Until recently, marked notably by the multiple successes by SpaceX, many spacecraft have been one-and-done use cases. The longest-serving spacecraft in history, the space shuttle Discovery, only flew a few dozen times before it was retired in 2011.
Scientists at Texas A&M University’s Department of Aerospace Engineering are working to develop and test a 3D-printed material that aims to make spacecraft reusable and space travel greener in partnership with Canopy Aerospace.
Read more: [https://www.newsweek.com/sweating-spacecraft-may-key-greener-space-travel-2066418](https://www.newsweek.com/sweating-spacecraft-may-key-greener-space-travel-2066418)

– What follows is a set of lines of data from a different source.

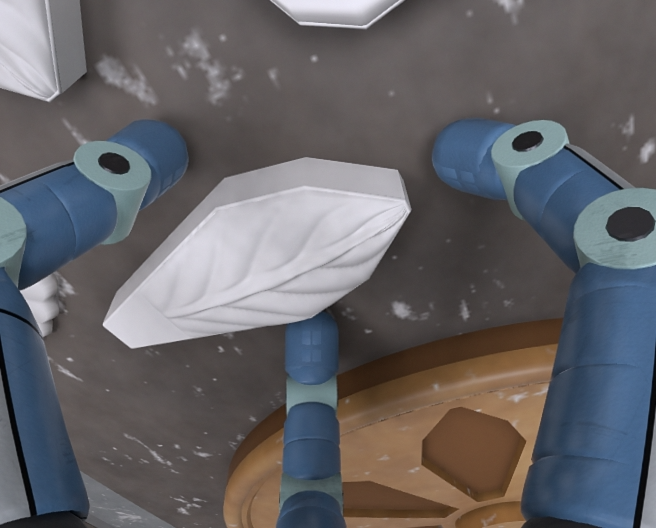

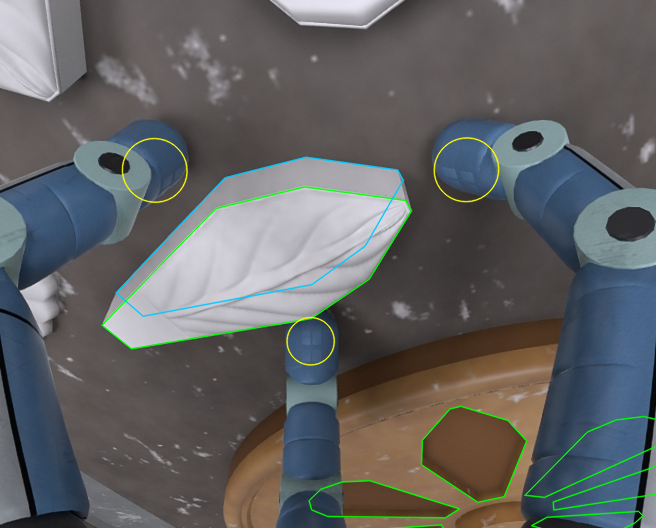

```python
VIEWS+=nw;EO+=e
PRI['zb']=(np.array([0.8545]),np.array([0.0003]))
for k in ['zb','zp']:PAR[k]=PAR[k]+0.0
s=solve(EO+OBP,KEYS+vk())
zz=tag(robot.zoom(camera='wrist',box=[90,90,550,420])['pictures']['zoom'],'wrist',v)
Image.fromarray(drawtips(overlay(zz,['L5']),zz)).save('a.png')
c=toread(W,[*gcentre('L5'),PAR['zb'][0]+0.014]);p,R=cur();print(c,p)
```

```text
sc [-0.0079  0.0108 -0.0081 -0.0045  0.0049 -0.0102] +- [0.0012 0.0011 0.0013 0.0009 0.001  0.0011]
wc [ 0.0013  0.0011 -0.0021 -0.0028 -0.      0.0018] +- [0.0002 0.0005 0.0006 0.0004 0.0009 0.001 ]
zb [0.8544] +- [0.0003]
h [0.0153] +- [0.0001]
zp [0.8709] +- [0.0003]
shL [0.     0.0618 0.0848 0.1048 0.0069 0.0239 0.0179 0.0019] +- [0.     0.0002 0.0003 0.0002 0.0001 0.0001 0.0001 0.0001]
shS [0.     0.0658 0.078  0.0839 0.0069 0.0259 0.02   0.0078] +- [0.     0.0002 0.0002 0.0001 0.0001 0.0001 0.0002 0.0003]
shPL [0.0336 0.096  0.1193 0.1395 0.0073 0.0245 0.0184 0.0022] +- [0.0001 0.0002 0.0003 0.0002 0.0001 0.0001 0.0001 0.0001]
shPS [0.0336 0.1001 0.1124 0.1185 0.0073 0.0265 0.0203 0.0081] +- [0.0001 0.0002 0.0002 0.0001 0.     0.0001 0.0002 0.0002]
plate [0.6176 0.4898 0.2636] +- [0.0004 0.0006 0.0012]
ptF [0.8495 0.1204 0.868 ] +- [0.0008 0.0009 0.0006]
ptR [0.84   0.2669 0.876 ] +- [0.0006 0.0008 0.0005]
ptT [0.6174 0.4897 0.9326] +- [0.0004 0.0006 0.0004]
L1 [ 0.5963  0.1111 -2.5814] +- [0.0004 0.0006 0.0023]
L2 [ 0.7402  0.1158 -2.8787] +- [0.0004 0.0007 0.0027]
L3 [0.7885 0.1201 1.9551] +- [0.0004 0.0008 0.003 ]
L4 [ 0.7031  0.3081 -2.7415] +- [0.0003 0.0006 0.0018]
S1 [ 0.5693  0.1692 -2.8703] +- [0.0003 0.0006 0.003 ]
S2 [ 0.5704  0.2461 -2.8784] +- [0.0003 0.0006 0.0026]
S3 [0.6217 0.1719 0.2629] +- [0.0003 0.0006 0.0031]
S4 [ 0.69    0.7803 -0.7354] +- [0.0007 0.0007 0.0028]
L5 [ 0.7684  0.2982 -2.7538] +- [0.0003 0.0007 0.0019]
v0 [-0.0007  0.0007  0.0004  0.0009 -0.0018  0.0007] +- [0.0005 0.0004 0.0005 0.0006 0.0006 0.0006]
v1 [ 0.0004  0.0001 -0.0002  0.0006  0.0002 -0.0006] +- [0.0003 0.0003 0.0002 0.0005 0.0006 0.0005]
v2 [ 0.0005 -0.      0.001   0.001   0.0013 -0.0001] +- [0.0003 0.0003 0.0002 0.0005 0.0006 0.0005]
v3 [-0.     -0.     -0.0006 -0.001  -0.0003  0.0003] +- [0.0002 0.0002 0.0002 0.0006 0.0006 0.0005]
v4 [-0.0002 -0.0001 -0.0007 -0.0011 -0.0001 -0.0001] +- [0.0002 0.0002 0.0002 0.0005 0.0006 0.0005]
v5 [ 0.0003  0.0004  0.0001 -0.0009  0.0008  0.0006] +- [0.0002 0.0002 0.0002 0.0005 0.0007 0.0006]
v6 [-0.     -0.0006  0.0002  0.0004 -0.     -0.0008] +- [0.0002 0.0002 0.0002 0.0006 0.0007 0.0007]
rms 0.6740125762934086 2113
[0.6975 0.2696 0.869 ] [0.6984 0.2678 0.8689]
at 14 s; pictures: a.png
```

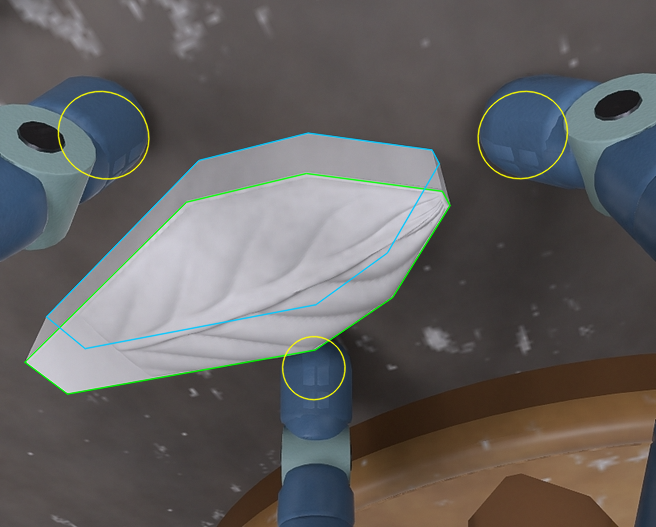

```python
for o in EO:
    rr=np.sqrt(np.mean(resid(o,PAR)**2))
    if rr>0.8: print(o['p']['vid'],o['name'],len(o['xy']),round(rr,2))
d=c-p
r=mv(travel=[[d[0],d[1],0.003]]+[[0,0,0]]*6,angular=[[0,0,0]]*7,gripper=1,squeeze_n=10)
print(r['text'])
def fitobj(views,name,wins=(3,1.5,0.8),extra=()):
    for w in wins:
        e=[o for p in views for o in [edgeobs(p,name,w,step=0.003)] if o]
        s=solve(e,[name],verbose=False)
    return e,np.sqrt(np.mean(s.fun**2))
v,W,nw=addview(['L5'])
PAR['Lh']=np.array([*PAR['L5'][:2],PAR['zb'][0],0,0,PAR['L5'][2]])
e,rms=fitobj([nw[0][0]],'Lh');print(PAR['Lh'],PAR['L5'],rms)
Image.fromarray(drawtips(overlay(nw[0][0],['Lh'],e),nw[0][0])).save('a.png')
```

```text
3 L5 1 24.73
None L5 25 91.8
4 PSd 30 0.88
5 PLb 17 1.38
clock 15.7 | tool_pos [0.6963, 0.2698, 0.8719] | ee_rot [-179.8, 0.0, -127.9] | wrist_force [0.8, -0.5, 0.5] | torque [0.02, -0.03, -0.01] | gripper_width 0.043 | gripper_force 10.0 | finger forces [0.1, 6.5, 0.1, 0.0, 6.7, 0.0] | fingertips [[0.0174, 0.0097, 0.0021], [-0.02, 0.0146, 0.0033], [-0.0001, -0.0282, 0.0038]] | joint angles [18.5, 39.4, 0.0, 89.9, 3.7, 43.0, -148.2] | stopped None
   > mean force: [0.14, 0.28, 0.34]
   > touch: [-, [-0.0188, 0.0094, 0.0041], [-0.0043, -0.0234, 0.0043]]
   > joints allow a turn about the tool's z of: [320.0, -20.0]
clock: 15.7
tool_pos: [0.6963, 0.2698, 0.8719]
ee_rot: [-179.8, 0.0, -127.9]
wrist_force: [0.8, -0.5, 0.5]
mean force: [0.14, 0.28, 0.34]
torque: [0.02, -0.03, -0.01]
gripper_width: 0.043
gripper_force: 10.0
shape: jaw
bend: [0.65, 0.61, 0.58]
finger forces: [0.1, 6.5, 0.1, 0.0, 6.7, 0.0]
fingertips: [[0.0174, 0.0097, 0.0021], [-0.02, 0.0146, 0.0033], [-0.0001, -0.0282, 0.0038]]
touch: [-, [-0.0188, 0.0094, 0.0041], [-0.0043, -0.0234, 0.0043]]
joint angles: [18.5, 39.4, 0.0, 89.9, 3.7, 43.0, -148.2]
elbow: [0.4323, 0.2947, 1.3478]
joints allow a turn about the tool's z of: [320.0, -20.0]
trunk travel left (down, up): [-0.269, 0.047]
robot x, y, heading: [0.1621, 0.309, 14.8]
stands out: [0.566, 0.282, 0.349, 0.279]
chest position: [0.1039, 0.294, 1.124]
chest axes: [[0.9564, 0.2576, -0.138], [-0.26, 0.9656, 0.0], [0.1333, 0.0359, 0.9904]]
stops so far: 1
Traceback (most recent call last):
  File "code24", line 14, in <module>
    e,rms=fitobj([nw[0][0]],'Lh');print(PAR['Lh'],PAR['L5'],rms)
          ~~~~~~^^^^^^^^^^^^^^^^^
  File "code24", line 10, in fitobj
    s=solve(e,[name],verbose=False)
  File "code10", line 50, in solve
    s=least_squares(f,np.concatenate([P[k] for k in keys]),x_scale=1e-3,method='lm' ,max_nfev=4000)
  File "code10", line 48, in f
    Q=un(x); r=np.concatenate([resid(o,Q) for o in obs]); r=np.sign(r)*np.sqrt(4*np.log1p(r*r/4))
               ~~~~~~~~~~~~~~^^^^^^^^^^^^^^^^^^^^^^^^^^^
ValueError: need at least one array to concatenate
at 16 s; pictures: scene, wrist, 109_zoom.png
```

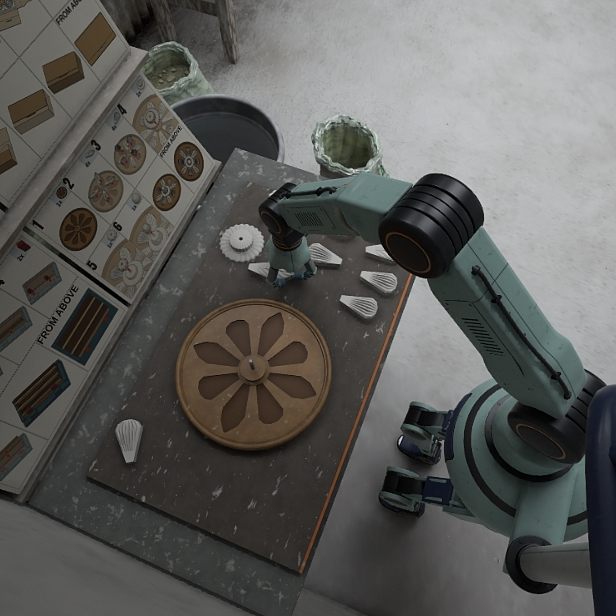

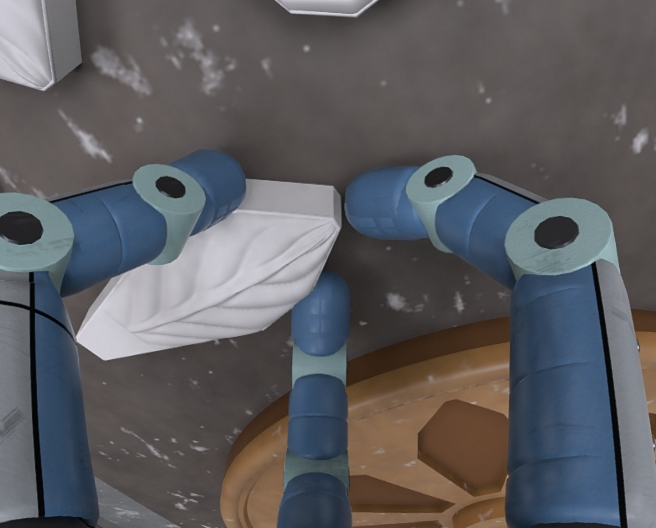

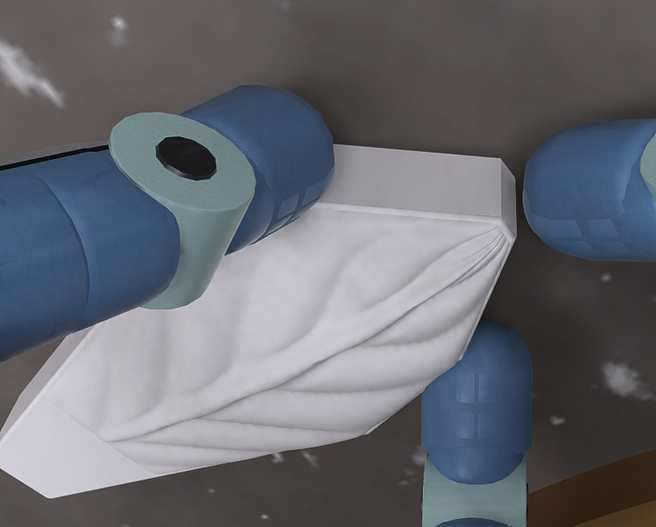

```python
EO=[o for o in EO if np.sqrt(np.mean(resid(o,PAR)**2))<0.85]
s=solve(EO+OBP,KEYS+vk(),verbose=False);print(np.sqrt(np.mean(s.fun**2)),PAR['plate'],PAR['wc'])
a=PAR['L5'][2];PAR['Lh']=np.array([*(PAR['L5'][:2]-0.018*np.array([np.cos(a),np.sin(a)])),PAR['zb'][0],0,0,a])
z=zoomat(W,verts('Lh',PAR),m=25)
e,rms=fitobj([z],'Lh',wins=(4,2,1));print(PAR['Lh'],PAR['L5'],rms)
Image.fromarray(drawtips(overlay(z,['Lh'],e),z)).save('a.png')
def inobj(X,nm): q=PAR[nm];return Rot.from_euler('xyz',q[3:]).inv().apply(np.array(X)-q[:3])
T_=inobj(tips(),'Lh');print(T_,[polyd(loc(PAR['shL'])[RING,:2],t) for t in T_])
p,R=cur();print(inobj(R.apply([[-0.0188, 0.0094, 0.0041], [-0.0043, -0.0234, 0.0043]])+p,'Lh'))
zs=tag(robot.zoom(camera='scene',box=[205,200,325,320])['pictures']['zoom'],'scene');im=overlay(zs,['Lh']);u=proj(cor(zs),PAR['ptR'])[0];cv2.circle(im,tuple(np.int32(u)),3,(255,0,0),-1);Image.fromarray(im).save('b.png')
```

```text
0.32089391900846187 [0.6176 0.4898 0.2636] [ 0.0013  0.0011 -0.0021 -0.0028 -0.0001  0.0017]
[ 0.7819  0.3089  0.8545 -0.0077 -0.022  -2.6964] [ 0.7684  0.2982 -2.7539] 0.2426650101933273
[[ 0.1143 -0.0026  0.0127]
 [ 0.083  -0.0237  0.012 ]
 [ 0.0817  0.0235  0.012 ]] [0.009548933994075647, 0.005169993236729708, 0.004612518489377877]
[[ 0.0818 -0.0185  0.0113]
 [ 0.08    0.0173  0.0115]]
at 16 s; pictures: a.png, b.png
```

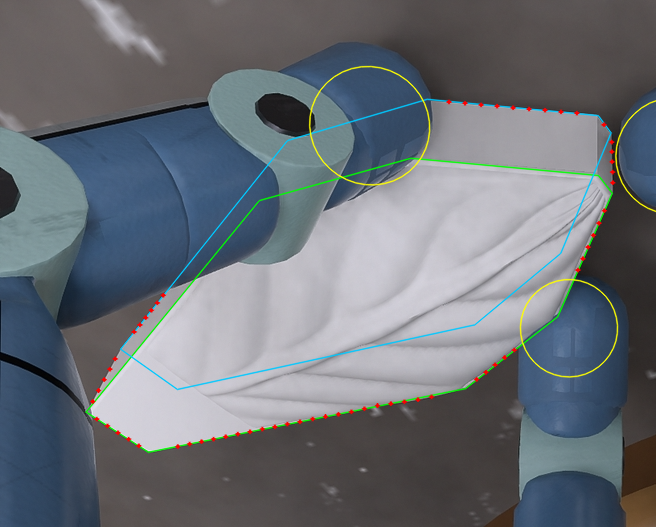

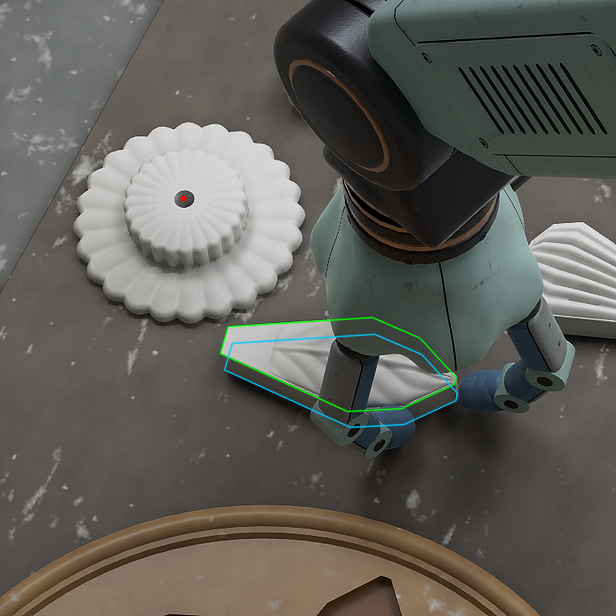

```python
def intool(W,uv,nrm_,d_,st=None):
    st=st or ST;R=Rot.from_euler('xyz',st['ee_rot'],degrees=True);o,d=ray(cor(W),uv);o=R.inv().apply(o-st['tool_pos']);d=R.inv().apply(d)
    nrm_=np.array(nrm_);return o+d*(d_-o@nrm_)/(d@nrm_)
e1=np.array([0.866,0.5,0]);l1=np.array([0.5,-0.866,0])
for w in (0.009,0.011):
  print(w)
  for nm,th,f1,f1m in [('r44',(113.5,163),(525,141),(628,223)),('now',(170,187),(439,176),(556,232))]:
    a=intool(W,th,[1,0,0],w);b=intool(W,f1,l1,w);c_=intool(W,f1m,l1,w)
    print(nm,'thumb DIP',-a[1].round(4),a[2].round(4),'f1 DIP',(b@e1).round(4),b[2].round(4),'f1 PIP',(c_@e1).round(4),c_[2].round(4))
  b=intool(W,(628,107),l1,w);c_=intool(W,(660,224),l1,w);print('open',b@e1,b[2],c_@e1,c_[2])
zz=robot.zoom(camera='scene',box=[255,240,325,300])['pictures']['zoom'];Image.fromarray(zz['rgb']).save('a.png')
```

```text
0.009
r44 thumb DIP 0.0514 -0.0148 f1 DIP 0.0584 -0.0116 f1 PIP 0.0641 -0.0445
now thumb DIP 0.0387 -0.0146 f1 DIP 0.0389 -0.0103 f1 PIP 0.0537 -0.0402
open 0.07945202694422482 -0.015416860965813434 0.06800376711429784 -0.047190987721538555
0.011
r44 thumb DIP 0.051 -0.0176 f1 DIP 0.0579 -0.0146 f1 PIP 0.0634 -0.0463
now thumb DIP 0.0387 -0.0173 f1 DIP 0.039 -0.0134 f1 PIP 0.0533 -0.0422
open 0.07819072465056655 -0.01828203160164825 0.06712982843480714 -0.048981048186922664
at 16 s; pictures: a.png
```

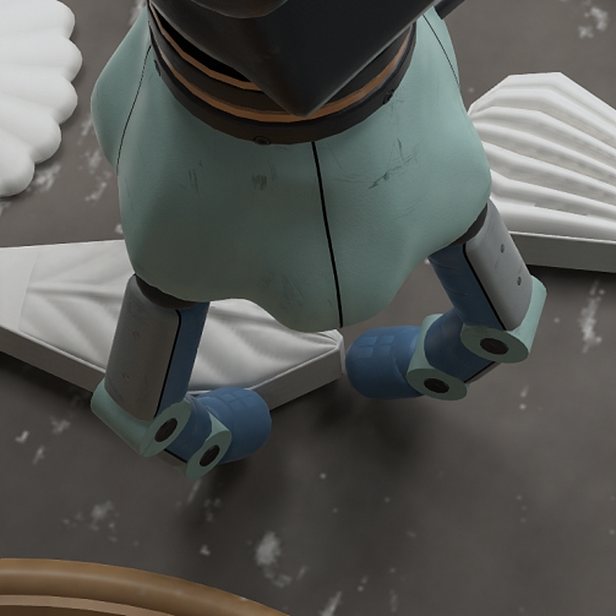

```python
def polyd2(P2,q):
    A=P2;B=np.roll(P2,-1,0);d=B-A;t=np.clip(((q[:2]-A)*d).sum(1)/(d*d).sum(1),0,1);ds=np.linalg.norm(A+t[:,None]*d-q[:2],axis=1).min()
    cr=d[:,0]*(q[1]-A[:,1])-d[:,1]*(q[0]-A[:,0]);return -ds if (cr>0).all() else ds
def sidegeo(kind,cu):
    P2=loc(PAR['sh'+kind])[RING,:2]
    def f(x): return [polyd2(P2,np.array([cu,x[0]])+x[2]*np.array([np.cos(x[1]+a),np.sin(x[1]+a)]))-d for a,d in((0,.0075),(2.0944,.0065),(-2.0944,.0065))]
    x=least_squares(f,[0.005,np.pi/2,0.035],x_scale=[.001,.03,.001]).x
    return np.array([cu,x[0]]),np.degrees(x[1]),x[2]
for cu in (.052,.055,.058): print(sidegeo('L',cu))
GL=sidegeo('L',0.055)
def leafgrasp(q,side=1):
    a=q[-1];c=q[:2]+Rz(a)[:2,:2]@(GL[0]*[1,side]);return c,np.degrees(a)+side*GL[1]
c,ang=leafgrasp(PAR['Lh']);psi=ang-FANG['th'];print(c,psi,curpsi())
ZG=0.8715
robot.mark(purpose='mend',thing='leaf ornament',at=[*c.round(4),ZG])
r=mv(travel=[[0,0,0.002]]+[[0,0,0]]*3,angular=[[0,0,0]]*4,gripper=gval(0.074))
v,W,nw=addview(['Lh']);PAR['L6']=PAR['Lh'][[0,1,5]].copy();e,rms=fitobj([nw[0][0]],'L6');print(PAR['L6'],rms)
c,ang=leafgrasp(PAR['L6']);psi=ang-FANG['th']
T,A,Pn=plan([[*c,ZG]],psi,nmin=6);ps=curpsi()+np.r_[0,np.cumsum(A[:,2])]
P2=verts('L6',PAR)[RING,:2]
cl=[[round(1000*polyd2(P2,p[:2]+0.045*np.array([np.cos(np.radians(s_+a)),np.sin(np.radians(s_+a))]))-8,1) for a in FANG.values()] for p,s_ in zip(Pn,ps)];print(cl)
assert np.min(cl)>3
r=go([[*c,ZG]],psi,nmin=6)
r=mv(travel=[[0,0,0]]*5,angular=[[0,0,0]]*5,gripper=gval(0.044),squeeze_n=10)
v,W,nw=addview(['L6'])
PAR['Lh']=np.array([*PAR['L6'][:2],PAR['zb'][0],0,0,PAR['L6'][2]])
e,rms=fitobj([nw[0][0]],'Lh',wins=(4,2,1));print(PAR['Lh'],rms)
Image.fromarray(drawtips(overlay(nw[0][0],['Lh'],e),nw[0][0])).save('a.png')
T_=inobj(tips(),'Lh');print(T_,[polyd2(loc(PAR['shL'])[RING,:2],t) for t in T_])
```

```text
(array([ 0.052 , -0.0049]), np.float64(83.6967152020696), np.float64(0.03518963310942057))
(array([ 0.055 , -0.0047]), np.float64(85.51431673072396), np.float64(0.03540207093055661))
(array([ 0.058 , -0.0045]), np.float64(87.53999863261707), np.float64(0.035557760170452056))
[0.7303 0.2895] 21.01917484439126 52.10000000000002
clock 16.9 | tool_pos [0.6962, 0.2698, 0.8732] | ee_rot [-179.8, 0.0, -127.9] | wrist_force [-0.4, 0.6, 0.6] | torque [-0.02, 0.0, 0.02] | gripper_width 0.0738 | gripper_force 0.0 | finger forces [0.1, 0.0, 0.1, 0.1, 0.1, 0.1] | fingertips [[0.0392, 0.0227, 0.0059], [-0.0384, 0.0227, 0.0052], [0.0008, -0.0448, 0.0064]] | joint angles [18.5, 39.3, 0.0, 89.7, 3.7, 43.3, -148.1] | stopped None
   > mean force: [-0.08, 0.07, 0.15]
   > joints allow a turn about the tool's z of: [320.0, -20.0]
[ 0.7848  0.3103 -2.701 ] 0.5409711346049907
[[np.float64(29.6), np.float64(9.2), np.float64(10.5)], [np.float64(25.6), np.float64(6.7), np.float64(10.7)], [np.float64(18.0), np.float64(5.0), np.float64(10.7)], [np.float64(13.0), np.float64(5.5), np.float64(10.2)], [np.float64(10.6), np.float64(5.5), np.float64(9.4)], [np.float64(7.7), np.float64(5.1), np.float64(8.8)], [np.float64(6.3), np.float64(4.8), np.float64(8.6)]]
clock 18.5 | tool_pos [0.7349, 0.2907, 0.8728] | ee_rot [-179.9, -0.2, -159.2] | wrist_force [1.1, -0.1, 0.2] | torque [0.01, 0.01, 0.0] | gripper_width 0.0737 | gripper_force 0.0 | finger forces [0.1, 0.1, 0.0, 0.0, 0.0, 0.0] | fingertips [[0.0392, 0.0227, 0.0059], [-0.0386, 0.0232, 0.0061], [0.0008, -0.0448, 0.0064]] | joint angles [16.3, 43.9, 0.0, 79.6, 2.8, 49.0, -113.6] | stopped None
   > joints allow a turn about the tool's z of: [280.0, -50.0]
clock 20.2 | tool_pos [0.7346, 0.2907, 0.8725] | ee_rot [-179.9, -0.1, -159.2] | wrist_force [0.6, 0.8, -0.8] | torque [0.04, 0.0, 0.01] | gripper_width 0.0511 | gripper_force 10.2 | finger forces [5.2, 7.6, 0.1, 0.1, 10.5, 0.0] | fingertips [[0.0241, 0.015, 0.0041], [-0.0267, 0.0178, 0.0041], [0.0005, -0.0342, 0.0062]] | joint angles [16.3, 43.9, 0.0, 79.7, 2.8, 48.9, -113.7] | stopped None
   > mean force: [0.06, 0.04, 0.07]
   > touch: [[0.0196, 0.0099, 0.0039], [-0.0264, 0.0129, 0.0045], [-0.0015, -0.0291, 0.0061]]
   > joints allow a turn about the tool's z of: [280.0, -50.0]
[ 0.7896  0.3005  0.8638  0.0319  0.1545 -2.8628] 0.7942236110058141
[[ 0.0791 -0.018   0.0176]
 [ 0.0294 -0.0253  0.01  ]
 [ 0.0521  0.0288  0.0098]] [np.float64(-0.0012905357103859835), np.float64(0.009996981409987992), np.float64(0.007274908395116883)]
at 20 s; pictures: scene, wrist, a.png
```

Weird way to say they’re in the early stages of testing active gas cooling of spacecraft structures during hypersonic reentry. Frankly, not a bad idea, but because it is an active safety system and not a passive one, I wouldn’t expect to see this entirely replace ablative heat tiles anytime soon. When the risk of your system failing is hull loss, you need redundancy to guarantee safety and reliability.
The space shuttles heat shield was made out of Carbon carbon and silica and could be reused. So its more then possible to make heat shields reusable
Active cooling is already being explored by SpaceX and Stoke, including transpiration cooling (and similar) as described in the article. Blue Origin may even get in on it when they get around to their reusable upper stage. So the ending line about hoping to see it come into play by the end of one of the author’s lifetimes sounds a bit pessimistic. Unless active cooling is prohibitively difficult, it should see use well before the end of the decade.